Abstract:Large language models (LLMs) have demonstrated powerful text generation capabilities, bringing unprecedented innovation to the healthcare field. While LLMs hold immense promise for applications in healthcare, applying them to real clinical scenarios presents significant challenges, as these models may generate content that deviates from established medical facts and even exhibit potential biases. In our research, we develop an augmented LLM framework based on the Unified Medical Language System (UMLS), aiming to better serve the healthcare community.

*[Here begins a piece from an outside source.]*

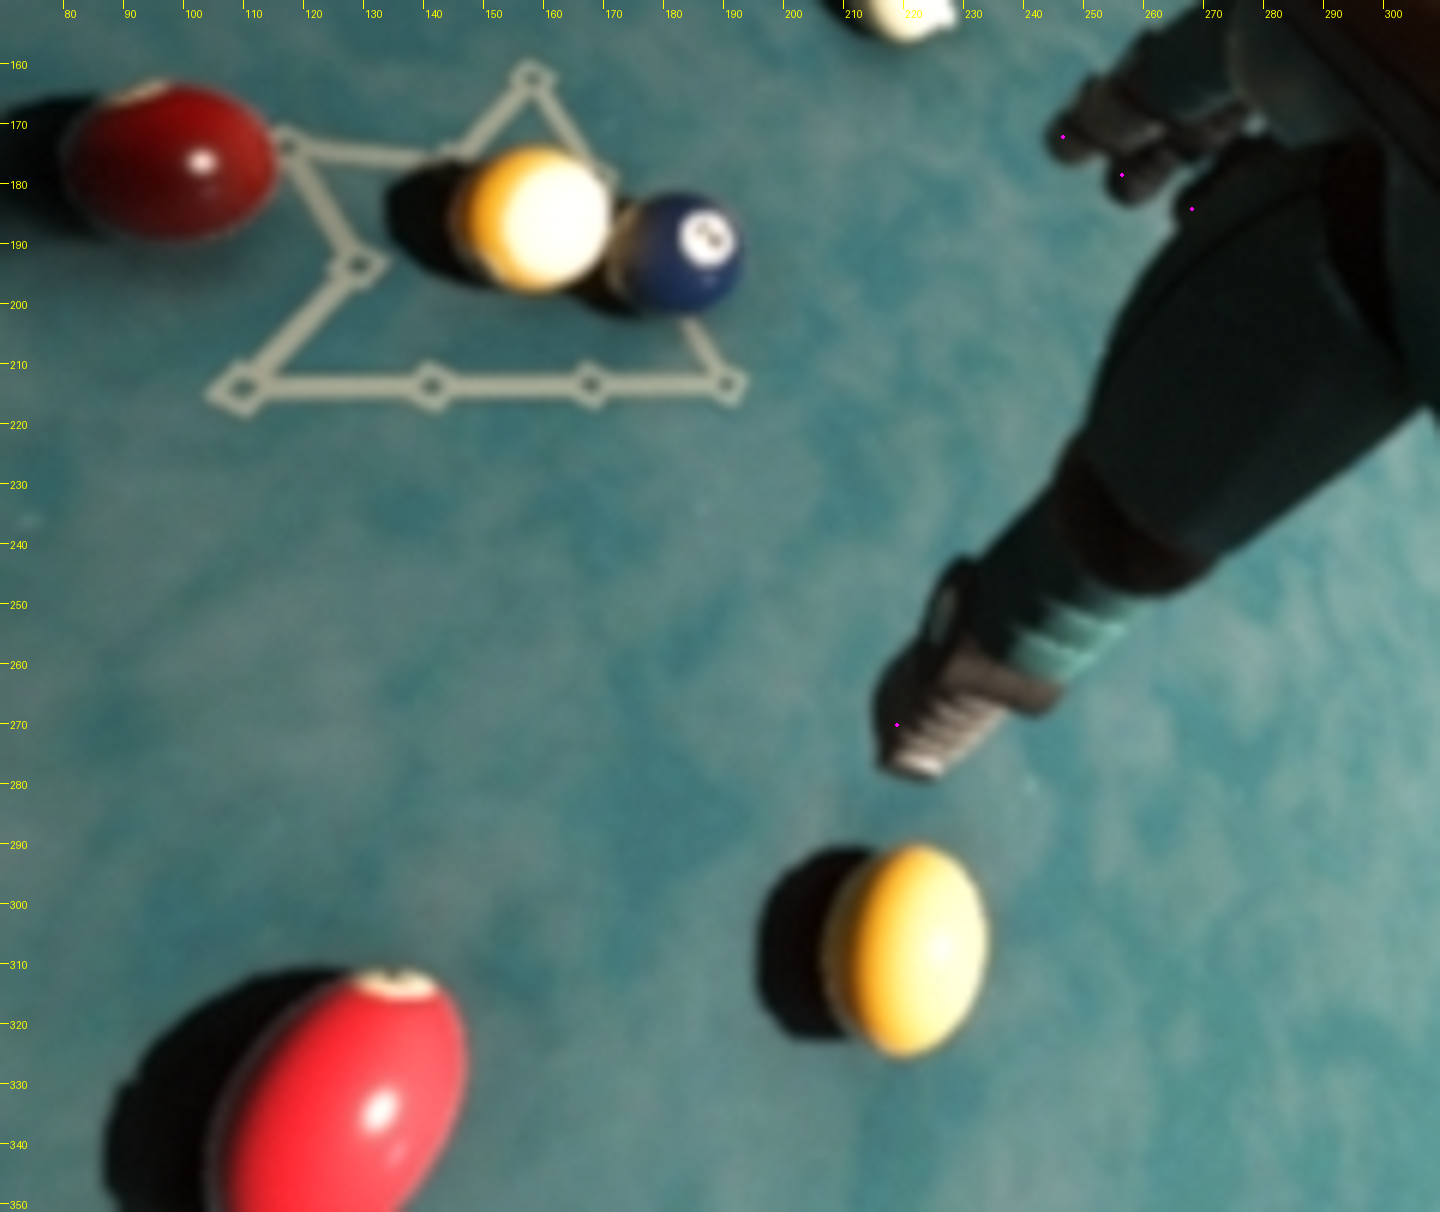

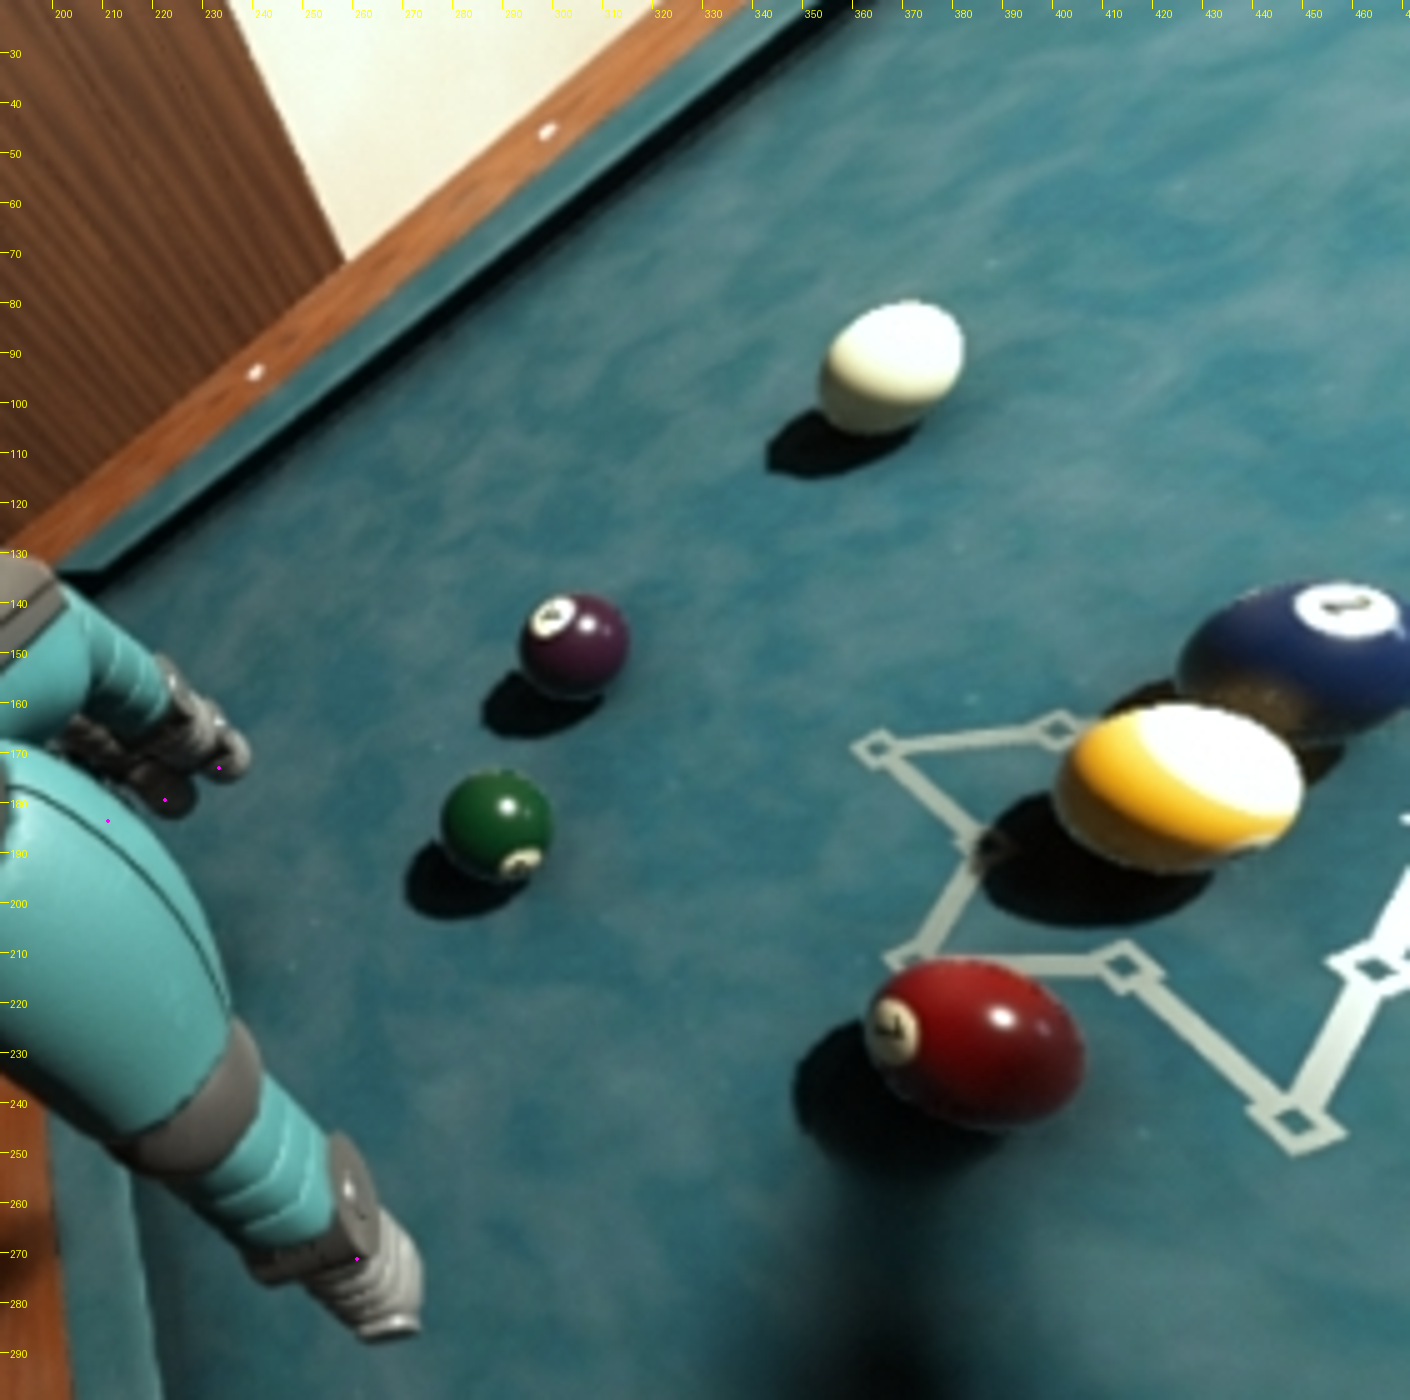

We employ LLaMa2-13b-chat and ChatGPT-3.5 as our benchmark models, and conduct automatic evaluations using the ROUGE Score and BERTScore on 104 questions from the LiveQA test set. Additionally, we establish criteria for physician-evaluation based on four dimensions: Factuality, Completeness, Readability and Relevancy. ChatGPT-3.5 is used for physician evaluation with 20 questions on the LiveQA test set. Multiple resident physicians conducted blind reviews to evaluate the generated content, and the results indicate that this framework effectively enhances the factuality, completeness, and relevance of generated content. Our research demonstrates the effectiveness of using UMLS-augmented LLMs and highlights the potential application value of LLMs in in medical question-answering.